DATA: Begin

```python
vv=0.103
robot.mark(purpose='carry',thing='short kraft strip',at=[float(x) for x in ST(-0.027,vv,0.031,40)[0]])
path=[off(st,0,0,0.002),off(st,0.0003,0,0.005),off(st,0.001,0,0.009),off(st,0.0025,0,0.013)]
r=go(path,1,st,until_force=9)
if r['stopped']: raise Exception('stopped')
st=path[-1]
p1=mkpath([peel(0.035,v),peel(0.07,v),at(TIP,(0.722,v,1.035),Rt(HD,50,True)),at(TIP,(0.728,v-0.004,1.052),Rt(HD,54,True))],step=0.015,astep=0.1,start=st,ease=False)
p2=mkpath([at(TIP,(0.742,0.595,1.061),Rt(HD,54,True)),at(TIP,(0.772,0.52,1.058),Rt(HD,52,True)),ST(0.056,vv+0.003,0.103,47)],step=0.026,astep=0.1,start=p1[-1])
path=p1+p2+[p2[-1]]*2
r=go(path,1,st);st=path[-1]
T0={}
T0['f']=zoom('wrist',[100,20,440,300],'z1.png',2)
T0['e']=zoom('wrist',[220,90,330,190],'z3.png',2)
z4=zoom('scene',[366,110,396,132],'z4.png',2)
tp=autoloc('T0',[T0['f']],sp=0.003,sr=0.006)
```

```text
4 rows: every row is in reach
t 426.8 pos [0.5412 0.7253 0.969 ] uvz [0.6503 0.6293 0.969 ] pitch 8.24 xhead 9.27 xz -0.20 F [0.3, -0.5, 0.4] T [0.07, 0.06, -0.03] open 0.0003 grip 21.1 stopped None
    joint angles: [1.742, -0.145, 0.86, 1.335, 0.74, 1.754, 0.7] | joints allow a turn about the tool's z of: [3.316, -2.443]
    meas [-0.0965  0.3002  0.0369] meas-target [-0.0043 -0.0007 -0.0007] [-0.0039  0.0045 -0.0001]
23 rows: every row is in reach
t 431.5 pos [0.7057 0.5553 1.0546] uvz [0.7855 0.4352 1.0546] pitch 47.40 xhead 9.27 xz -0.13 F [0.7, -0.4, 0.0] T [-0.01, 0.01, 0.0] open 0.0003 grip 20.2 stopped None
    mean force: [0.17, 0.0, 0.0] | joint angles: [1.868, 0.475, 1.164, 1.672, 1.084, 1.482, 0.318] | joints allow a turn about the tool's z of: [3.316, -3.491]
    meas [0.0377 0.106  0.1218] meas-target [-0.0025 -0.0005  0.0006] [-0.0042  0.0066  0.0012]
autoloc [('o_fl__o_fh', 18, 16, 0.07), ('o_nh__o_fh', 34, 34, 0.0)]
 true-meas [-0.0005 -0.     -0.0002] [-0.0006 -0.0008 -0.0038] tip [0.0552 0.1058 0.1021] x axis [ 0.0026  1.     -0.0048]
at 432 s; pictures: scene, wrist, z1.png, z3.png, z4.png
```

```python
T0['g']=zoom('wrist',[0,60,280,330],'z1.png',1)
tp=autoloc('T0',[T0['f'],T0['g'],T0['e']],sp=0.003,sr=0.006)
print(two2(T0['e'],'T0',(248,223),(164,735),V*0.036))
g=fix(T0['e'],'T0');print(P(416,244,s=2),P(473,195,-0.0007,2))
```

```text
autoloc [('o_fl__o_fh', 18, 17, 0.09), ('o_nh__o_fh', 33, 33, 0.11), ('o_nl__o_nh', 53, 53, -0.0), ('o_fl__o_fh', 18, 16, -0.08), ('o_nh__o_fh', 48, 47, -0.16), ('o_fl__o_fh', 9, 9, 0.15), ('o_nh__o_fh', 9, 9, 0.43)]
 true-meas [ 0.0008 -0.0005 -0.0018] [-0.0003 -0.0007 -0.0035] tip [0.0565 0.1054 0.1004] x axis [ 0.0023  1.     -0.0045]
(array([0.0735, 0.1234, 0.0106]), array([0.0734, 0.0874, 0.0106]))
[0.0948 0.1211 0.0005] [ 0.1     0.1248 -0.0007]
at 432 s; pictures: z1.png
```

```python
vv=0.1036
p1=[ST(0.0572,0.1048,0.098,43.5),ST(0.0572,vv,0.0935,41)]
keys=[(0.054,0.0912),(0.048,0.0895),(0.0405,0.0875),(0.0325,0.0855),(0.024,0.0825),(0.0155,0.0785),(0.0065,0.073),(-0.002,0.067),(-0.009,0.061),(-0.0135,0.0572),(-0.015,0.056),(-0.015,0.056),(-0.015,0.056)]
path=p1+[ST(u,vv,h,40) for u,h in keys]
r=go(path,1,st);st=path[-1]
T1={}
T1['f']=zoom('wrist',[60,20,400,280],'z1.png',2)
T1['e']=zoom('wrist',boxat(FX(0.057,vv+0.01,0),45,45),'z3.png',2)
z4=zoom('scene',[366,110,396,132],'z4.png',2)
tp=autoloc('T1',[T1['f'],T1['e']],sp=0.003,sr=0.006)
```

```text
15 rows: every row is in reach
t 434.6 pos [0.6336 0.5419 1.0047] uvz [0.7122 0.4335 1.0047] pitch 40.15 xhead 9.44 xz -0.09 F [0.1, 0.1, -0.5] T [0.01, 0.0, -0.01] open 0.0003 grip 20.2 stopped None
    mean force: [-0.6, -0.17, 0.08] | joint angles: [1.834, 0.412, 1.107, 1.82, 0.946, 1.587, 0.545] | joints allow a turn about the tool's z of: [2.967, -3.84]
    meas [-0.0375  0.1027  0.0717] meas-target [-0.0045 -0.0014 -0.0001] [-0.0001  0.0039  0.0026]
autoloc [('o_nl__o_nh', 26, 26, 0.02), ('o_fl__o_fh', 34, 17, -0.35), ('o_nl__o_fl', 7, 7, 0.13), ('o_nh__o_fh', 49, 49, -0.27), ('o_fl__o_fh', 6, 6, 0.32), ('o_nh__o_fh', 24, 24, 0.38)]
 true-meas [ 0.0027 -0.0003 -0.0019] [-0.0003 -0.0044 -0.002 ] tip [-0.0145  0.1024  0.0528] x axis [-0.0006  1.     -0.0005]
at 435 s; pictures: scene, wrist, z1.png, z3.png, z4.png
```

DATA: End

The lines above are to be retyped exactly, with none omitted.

```python
vv=0.103
robot.mark(purpose='carry',thing='short kraft strip',at=[float(x) for x in ST(-0.027,vv,0.031,40)[0]])
path=[off(st,0,0,0.002),off(st,0.0003,0,0.005),off(st,0.001,0,0.009),off(st,0.0025,0,0.013)]
r=go(path,1,st,until_force=9)
if r['stopped']: raise Exception('stopped')
st=path[-1]
p1=mkpath([peel(0.035,v),peel(0.07,v),at(TIP,(0.722,v,1.035),Rt(HD,50,True)),at(TIP,(0.728,v-0.004,1.052),Rt(HD,54,True))],step=0.015,astep=0.1,start=st,ease=False)
p2=mkpath([at(TIP,(0.742,0.595,1.061),Rt(HD,54,True)),at(TIP,(0.772,0.52,1.058),Rt(HD,52,True)),ST(0.056,vv+0.003,0.103,47)],step=0.026,astep=0.1,start=p1[-1])
path=p1+p2+[p2[-1]]*2
r=go(path,1,st);st=path[-1]
T0={}
T0['f']=zoom('wrist',[100,20,440,300],'z1.png',2)
T0['e']=zoom('wrist',[220,90,330,190],'z3.png',2)
z4=zoom('scene',[366,110,396,132],'z4.png',2)
tp=autoloc('T0',[T0['f']],sp=0.003,sr=0.006)
```

```text
4 rows: every row is in reach
t 426.8 pos [0.5412 0.7253 0.969 ] uvz [0.6503 0.6293 0.969 ] pitch 8.24 xhead 9.27 xz -0.20 F [0.3, -0.5, 0.4] T [0.07, 0.06, -0.03] open 0.0003 grip 21.1 stopped None
    joint angles: [1.742, -0.145, 0.86, 1.335, 0.74, 1.754, 0.7] | joints allow a turn about the tool's z of: [3.316, -2.443]
    meas [-0.0965  0.3002  0.0369] meas-target [-0.0043 -0.0007 -0.0007] [-0.0039  0.0045 -0.0001]
23 rows: every row is in reach
t 431.5 pos [0.7057 0.5553 1.0546] uvz [0.7855 0.4352 1.0546] pitch 47.40 xhead 9.27 xz -0.13 F [0.7, -0.4, 0.0] T [-0.01, 0.01, 0.0] open 0.0003 grip 20.2 stopped None
    mean force: [0.17, 0.0, 0.0] | joint angles: [1.868, 0.475, 1.164, 1.672, 1.084, 1.482, 0.318] | joints allow a turn about the tool's z of: [3.316, -3.491]
    meas [0.0377 0.106  0.1218] meas-target [-0.0025 -0.0005  0.0006] [-0.0042  0.0066  0.0012]
autoloc [('o_fl__o_fh', 18, 16, 0.07), ('o_nh__o_fh', 34, 34, 0.0)]
 true-meas [-0.0005 -0.     -0.0002] [-0.0006 -0.0008 -0.0038] tip [0.0552 0.1058 0.1021] x axis [ 0.0026  1.     -0.0048]
at 432 s; pictures: scene, wrist, z1.png, z3.png, z4.png
```

```python
T0['g']=zoom('wrist',[0,60,280,330],'z1.png',1)
tp=autoloc('T0',[T0['f'],T0['g'],T0['e']],sp=0.003,sr=0.006)
print(two2(T0['e'],'T0',(248,223),(164,735),V*0.036))
g=fix(T0['e'],'T0');print(P(416,244,s=2),P(473,195,-0.0007,2))
```

```text
autoloc [('o_fl__o_fh', 18, 17, 0.09), ('o_nh__o_fh', 33, 33, 0.11), ('o_nl__o_nh', 53, 53, -0.0), ('o_fl__o_fh', 18, 16, -0.08), ('o_nh__o_fh', 48, 47, -0.16), ('o_fl__o_fh', 9, 9, 0.15), ('o_nh__o_fh', 9, 9, 0.43)]
 true-meas [ 0.0008 -0.0005 -0.0018] [-0.0003 -0.0007 -0.0035] tip [0.0565 0.1054 0.1004] x axis [ 0.0023  1.     -0.0045]
(array([0.0735, 0.1234, 0.0106]), array([0.0734, 0.0874, 0.0106]))
[0.0948 0.1211 0.0005] [ 0.1     0.1248 -0.0007]
at 432 s; pictures: z1.png
```

```python
vv=0.1036
p1=[ST(0.0572,0.1048,0.098,43.5),ST(0.0572,vv,0.0935,41)]
keys=[(0.054,0.0912),(0.048,0.0895),(0.0405,0.0875),(0.0325,0.0855),(0.024,0.0825),(0.0155,0.0785),(0.0065,0.073),(-0.002,0.067),(-0.009,0.061),(-0.0135,0.0572),(-0.015,0.056),(-0.015,0.056),(-0.015,0.056)]
path=p1+[ST(u,vv,h,40) for u,h in keys]
r=go(path,1,st);st=path[-1]
T1={}
T1['f']=zoom('wrist',[60,20,400,280],'z1.png',2)
T1['e']=zoom('wrist',boxat(FX(0.057,vv+0.01,0),45,45),'z3.png',2)
z4=zoom('scene',[366,110,396,132],'z4.png',2)
tp=autoloc('T1',[T1['f'],T1['e']],sp=0.003,sr=0.006)
```

```text
15 rows: every row is in reach
t 434.6 pos [0.6336 0.5419 1.0047] uvz [0.7122 0.4335 1.0047] pitch 40.15 xhead 9.44 xz -0.09 F [0.1, 0.1, -0.5] T [0.01, 0.0, -0.01] open 0.0003 grip 20.2 stopped None
    mean force: [-0.6, -0.17, 0.08] | joint angles: [1.834, 0.412, 1.107, 1.82, 0.946, 1.587, 0.545] | joints allow a turn about the tool's z of: [2.967, -3.84]
    meas [-0.0375  0.1027  0.0717] meas-target [-0.0045 -0.0014 -0.0001] [-0.0001  0.0039  0.0026]
autoloc [('o_nl__o_nh', 26, 26, 0.02), ('o_fl__o_fh', 34, 17, -0.35), ('o_nl__o_fl', 7, 7, 0.13), ('o_nh__o_fh', 49, 49, -0.27), ('o_fl__o_fh', 6, 6, 0.32), ('o_nh__o_fh', 24, 24, 0.38)]
 true-meas [ 0.0027 -0.0003 -0.0019] [-0.0003 -0.0044 -0.002 ] tip [-0.0145  0.1024  0.0528] x axis [-0.0006  1.     -0.0005]
at 435 s; pictures: scene, wrist, z1.png, z3.png, z4.png
```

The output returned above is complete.